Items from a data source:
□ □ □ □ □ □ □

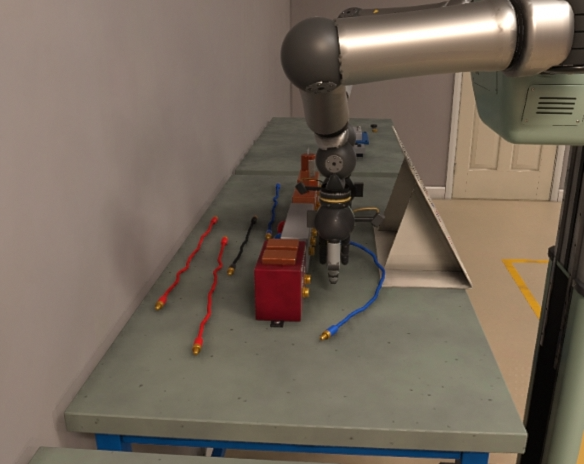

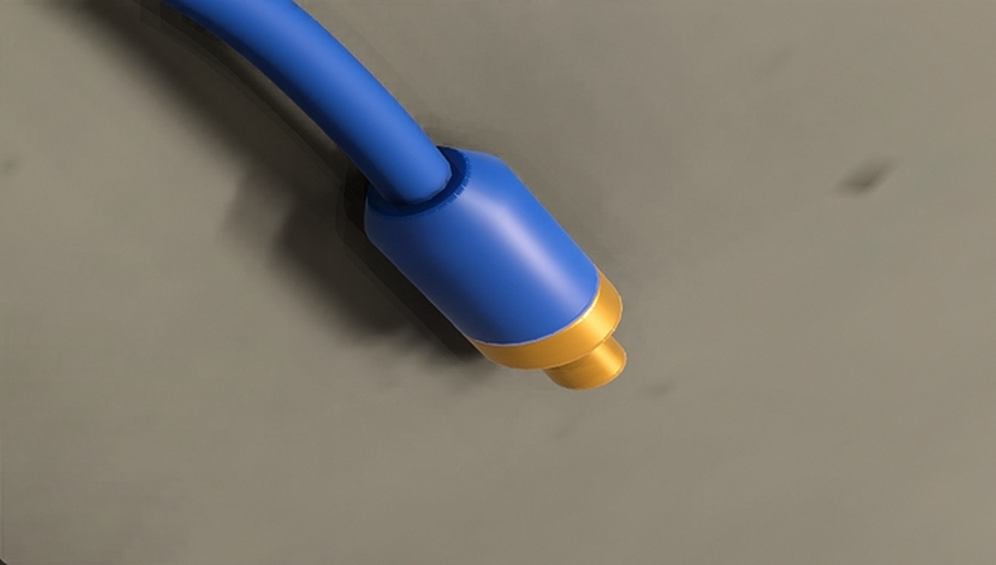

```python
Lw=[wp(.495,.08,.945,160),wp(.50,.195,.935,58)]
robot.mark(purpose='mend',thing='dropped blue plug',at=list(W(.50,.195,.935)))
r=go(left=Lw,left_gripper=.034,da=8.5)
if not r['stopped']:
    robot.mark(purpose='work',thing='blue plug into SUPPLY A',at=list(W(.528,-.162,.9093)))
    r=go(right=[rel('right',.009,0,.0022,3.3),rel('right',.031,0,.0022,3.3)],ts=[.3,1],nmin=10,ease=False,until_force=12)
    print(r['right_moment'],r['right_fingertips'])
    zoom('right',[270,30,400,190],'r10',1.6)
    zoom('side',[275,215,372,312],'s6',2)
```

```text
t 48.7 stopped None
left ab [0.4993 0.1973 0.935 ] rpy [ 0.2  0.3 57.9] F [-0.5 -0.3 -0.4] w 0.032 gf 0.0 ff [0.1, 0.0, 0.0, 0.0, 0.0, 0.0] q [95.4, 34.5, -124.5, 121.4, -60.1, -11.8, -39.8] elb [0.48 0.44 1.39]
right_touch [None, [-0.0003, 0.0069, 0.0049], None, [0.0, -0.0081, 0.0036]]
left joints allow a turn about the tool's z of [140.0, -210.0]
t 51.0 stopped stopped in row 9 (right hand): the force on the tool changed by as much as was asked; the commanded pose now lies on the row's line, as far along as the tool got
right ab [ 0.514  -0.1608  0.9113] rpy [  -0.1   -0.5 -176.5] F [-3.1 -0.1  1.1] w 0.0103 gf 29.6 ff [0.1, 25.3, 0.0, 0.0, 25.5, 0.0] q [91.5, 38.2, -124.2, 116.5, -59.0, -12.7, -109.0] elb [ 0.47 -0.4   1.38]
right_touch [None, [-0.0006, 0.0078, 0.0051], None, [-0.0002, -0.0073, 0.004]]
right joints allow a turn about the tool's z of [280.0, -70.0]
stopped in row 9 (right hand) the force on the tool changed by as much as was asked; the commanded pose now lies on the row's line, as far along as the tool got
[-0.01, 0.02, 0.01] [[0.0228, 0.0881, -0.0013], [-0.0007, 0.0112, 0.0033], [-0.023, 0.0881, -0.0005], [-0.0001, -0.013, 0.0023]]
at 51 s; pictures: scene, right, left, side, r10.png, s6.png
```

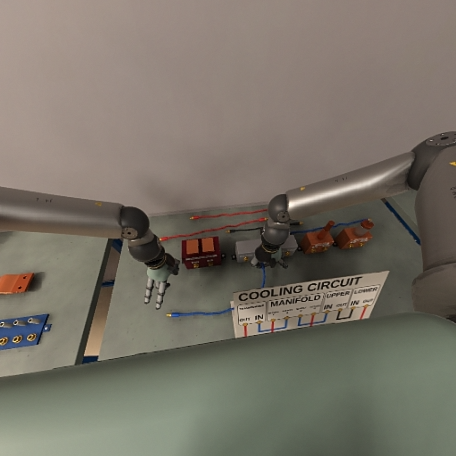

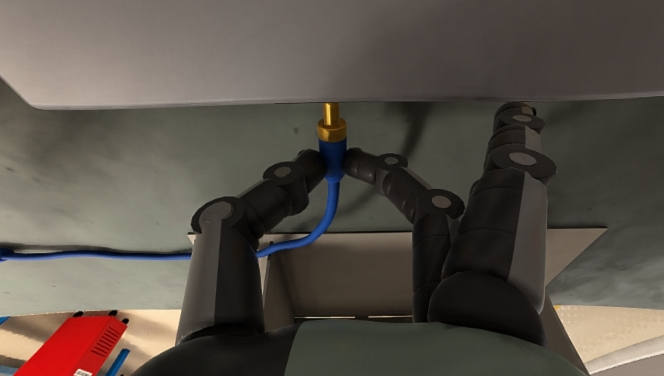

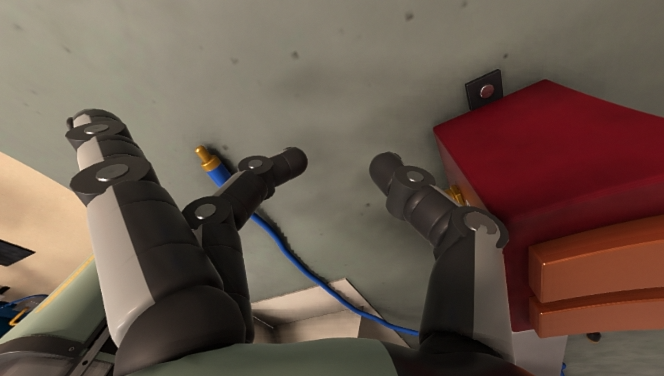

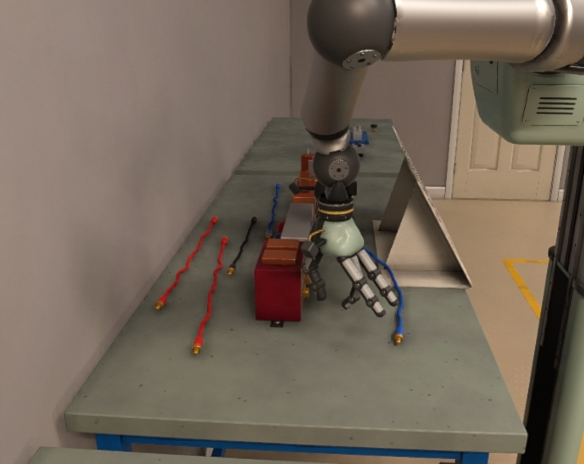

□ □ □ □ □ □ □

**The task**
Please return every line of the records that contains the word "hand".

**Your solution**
t 51.0 stopped stopped in row 9 (right hand): the force on the tool changed by as much as was asked; the commanded pose now lies on the row's line, as far along as the tool got
stopped in row 9 (right hand) the force on the tool changed by as much as was asked; the commanded pose now lies on the row's line, as far along as the tool got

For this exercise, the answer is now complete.